Up late again. At eleven. Nothing to tumble out of bed for early on a weekend getaway planned to escape grief, promising nothing but the comfort of unknown faces.
I took a shower, pulled on my bikini bottom, denim shorts over it, and a beach vest. I grabbed a towel. I walked down the cobbled alley to the breakfast room that stood perched atop the kitchen at the end of a flight of stone slabs. The room was being swept and the tables cleared. Breakfast time was over. I hurriedly filled a bowl with cereal and the little fruit left, and sat cross-legged at a table. The helper swept the floor around my legs, her broomstick striking the table legs noisily. She muttered a kalimera.
I drove out the hotel’s lane and turned left onto the National Road. The Arachova Mountains faded in the distance of my rear-view mirror. Livadi Bay was a twenty-minute drive away but in June its beaches are not deserted. I needed somewhere isolated, some nook off the road to Rethymnon where no locals congregated. Where the surroundings welcomed foreigners baring themselves. I drove on. I spotted an opening off the highway. A dirt track snaked its way down to a tiny beach. Antiforas Bay.
Just one hired car. And a man and a woman. She lay stretched out on her beach towel and he was seated on his, by her side but looking away out to sea. They weren’t exchanging a word.

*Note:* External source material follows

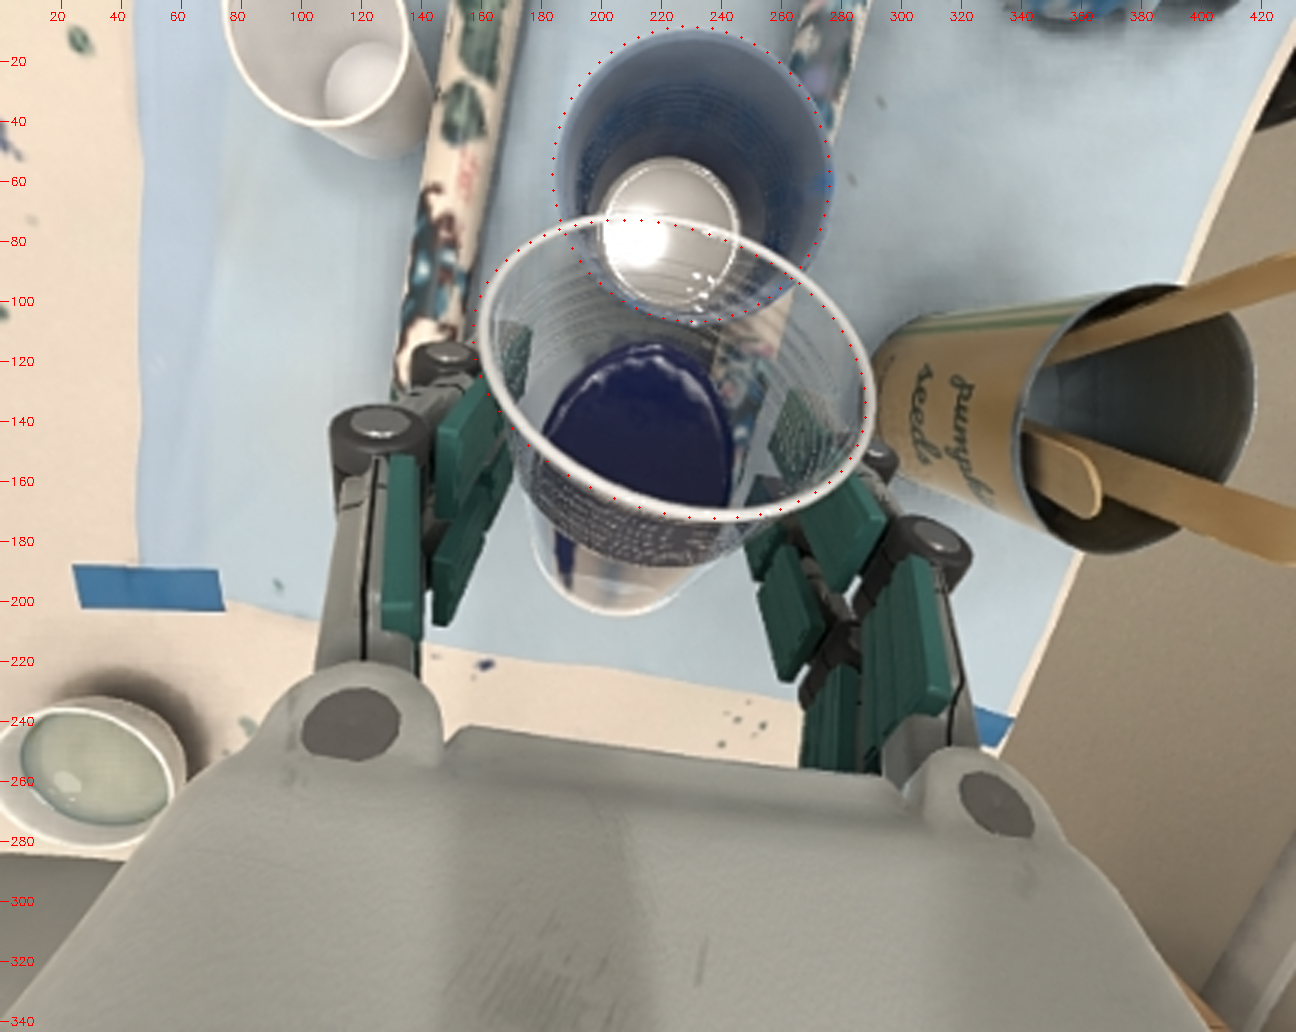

Antiforas is a desolate place yet intimate, claustrophobically intimate if you looked up at the height I had driven down from. I picked a spot some distance from the couple and stretched out my towel too. I dropped the denim shorts and pulled off my vest, carefully folding the vest to a quarter of its size. I laid down on the towel, face up, placing the folded vest over my face to shield my eyes from the glare of the sun which occasionally receded behind low-lying clouds, only to reappear in full blaze.
The man stood up and paced past my prostrate body in the direction of a low-lying cave at the end of the beach. His eyes wandered from my breast to the line of untanned flesh under my navel that stretched from hipbone to hipbone, betraying evidence of more modest swimwear in summers past. He sat inside the cave, staring back at me. I lifted the vest off my eyes and glanced in his direction, feigning indifferent curiosity at his interest.

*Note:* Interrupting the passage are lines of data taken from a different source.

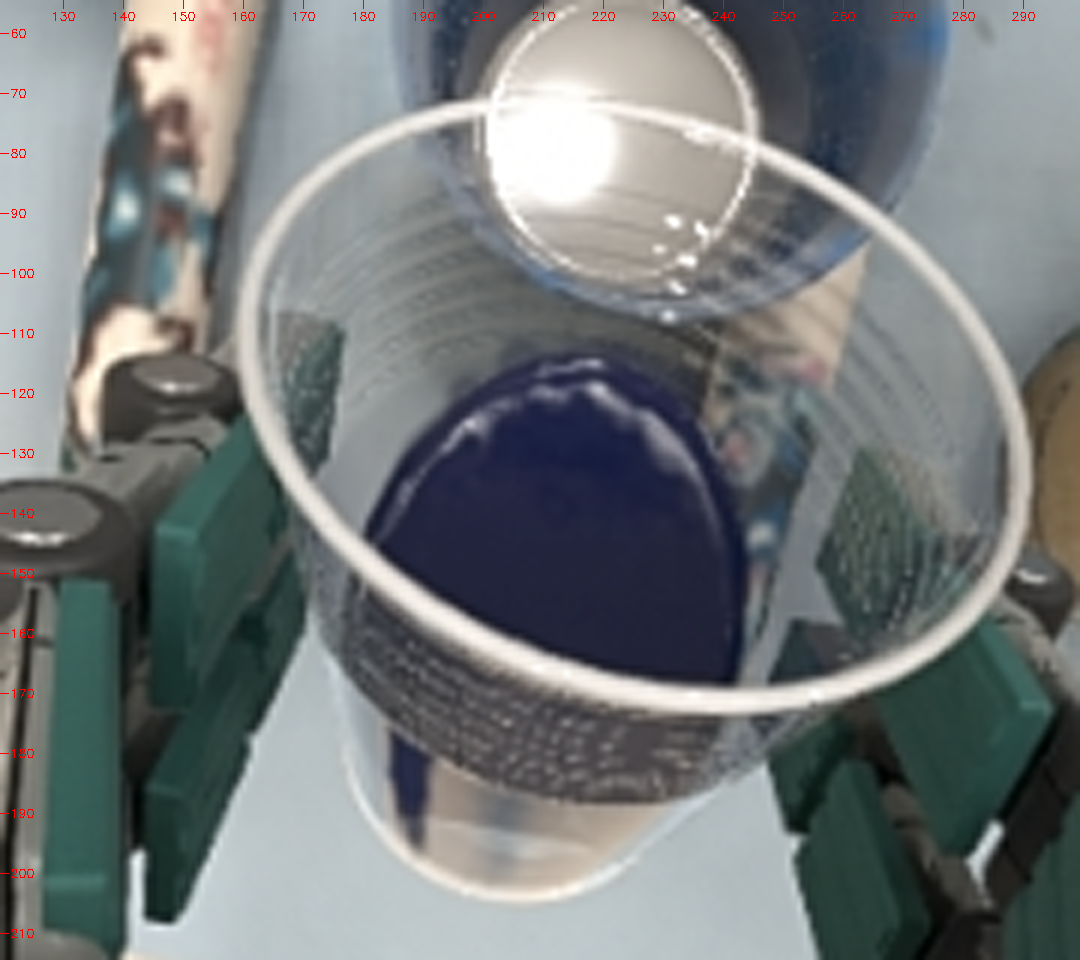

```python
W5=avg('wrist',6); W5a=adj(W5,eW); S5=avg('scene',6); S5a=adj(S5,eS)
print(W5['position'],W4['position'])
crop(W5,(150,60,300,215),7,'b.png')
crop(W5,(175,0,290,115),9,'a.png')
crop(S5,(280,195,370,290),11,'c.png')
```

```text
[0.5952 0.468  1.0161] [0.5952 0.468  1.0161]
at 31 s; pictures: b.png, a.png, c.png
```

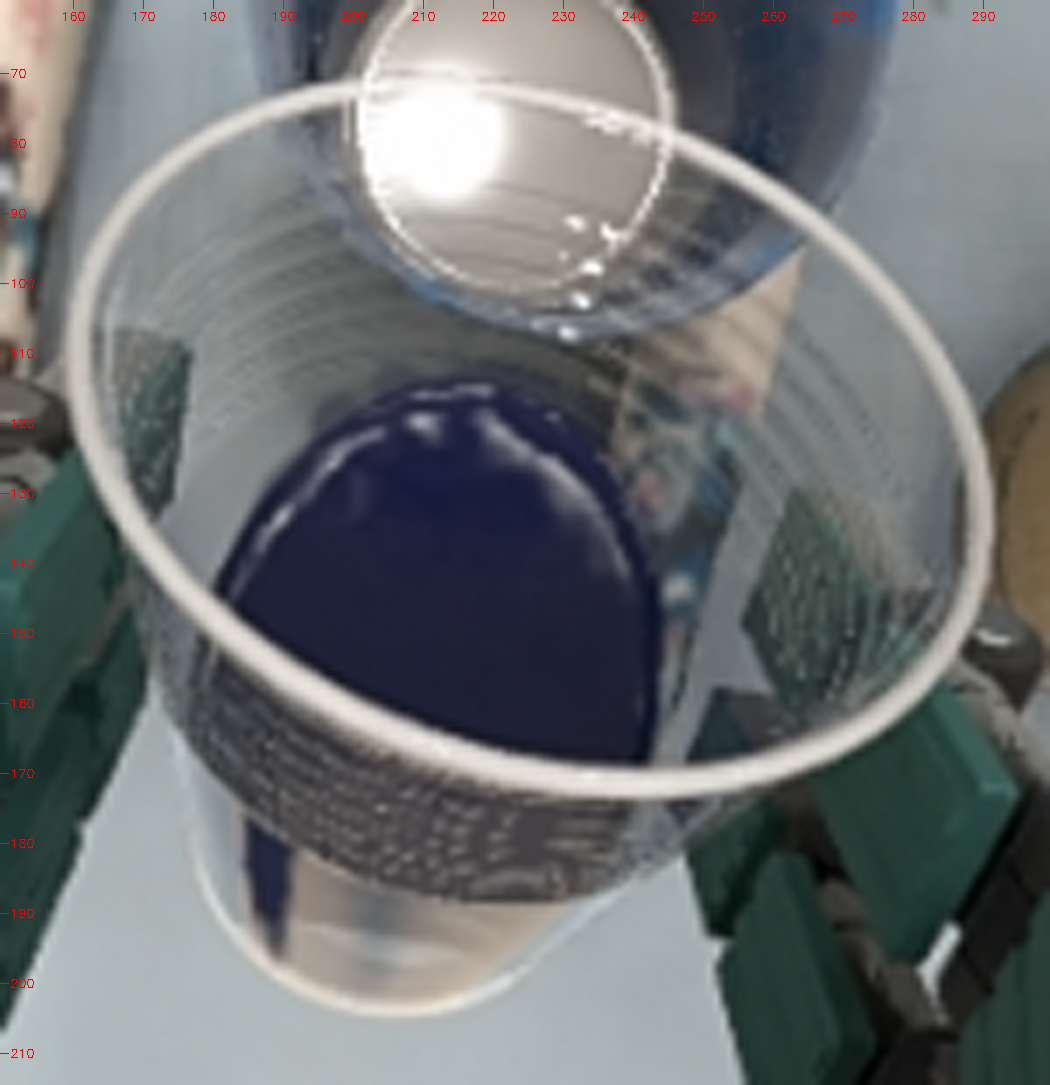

Time passes timelessly in desolate surroundings. It may have been an hour, or more. The woman got off her towel abruptly. She threw her beach robe around her shoulders. I recognised her. It was the couple two doors down the lane at the hotel. She shuffled off to their car and her man followed. Strange. They had been next to each other but looking in opposite directions. They drove off and I picked up my towel too, my lips parched from the salty taste of a breeze travelling past the Arachovas into the bay.
That evening, I waited behind my room’s louvered window. The disengaged couple exited their room and walked down the alley to the terrace restaurant. Not a word parted their lips.
I watched, wondering. I stepped out the door and followed them down to the restaurant. I took the table next to theirs. It was warming, seated in the immediate proximity of the man who, at Antiforas Bay, had seen how I look under my top.
The man signed the chit and the silent couple got out of their chairs.
“I’m staying in tomorrow, Dieter.”
“Why?”
“By the pool. You go to Antiforas, if you wish.”
Dieter nodded his assent. He offered me a kalinychta as he passed me.
“A goodnight to you too,” I squealed, flashing both a smile.
I returned to my room soon after, stealing a look at Dieter’s door as I turned the key in mine. The next morning I rose early. I was on my way to Antiforas Beach before the breakfast room was half full. In my beach vest and a large beach towel wrapped round my waist.